One of the most famous moments in world history, marking the beginning of the end of apartheid in South Africa came from the balcony of Cape Town City Hall where Nelson Mandela delivered his first public speech hours after his release from imprisonment. In a nod to his fellow black countrymen the start of the speech was delivered in Xhosa, one of the main languages spoken by black South Africans. He opened with:

‘“Amandla! Amandla! i-Afrika, mayibuye! (Power! Power! Africa it is ours!)

My friends, comrades and fellow South Africans, I greet you all in the name of peace, democracy and freedom for all. I stand here before you not as a prophet but as a humble servant of you, the people.

Your tireless and heroic sacrifices have made it possible for me to be here today. I there fore place the remaining years of my life in your hands.’”

It took four years following this event for the first democratic elections to be held on 27 April 1994.

Since then South Africa has become known as the rainbow nation and managed its return from being ostracised by much of the rest of the world.

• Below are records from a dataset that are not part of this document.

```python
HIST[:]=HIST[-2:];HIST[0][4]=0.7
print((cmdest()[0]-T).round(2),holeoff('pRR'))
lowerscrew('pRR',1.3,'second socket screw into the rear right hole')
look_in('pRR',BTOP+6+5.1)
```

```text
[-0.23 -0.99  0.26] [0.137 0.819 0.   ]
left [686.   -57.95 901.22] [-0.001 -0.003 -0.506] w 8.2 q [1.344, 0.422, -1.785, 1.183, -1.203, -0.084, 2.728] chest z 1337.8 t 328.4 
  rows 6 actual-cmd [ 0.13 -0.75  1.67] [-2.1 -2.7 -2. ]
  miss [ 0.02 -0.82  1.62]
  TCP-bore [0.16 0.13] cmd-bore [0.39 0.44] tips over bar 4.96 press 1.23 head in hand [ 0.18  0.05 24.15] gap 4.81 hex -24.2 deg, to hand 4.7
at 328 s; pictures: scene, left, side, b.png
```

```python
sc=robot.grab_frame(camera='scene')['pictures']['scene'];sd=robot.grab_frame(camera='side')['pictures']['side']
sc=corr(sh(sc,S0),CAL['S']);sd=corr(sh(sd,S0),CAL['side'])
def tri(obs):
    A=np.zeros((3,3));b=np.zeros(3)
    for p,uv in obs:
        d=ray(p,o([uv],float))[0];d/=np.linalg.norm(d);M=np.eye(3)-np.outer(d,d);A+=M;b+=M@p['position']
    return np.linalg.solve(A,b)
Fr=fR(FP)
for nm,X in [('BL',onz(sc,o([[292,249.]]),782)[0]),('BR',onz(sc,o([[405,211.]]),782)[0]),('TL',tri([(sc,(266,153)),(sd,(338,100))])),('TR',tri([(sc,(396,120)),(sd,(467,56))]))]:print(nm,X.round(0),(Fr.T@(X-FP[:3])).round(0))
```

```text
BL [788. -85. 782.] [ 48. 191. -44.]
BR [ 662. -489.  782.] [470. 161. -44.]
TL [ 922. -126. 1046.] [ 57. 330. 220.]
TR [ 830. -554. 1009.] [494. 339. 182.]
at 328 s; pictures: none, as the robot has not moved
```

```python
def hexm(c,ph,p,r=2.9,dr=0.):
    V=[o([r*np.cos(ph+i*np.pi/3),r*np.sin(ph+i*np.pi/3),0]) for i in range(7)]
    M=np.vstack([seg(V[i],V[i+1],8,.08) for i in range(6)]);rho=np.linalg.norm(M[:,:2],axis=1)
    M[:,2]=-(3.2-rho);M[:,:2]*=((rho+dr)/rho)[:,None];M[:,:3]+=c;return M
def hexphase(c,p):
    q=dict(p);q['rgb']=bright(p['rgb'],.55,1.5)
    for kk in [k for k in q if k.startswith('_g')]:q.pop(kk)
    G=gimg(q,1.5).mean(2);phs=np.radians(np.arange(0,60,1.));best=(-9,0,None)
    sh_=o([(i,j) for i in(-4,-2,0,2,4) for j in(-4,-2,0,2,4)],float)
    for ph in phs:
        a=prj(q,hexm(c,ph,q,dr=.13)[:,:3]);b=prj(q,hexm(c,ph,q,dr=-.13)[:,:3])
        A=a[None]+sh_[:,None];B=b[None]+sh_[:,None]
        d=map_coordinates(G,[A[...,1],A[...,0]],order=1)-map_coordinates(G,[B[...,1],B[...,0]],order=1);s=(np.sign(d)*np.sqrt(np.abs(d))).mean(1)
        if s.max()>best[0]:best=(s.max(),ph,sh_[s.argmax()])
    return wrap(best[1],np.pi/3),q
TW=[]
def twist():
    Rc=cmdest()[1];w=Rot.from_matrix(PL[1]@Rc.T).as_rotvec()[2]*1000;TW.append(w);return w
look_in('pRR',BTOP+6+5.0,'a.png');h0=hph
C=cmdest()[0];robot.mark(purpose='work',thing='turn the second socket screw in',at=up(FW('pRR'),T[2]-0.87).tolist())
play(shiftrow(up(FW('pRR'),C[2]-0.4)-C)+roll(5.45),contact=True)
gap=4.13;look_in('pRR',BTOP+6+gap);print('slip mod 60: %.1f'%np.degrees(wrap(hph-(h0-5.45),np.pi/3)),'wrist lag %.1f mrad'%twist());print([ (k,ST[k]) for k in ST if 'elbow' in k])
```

Summer in Cape Town runs from November to March with its dry heat tempered by the ocean breeze. Apart from Table Mountain, city attractions include the Zeitz Museum of Contemporary Art Africa on the V&A Waterfront and Bo-Kaap with its colourful houses and Cape Malay culture or a boat ride to Robben Island. It’s also only a short bus ride to many beaches or hire a car (better with a driver) and take fabulous day trips to the vineyards of Stellenbosch and Franschhoek or the Cape of Good Hope.

Accommodation – President Hotel, Bantry Bay, Cape Town.

President Hotel in Cape Town
Infinity pool view from reception

We stayed at the President Hotel which has a long and interesting history dating back to the establishment of the area we now know as Bantry Bay and Sea Point.

A pictorial history chart is displayed on the wall near the dining room and shows that a hotel has stood on the site for 150 years. Prior to that it housed the first substantial building in the area, the Society House, when the very same land stretched down to the sea and up the slopes of Lion’s Head to Kloof Road.

At check-in, we were made most welcome by a young receptionist, Michael Owen, who made us feel very welcome, not only to the hotel but also to Cape Town.

Due to the exceptional city attractions on offer most guests do day trips, then spend the rest of their sun-kissed time beside the infinity pool. Sit back, relax and let Zibele, Vuvu or Thumeka from the waiting staff serve you a cool drink or an oversized pizza! The poolside bar ‘The Deck’ serves great drinks and food and guests have the opportunity to take in the sunset views.

The hotel hosts wine tastings on a Friday evening (unfortunately, we didn’t make it), and on Saturdays, various promotions are held. Johnnie Walker Blonde scotch whisky, Cointreau liqueur, and Corona beer were available during our stay. Giving free Johnnie Walker whisky to a Scotsman in the sun brings on a huge smile!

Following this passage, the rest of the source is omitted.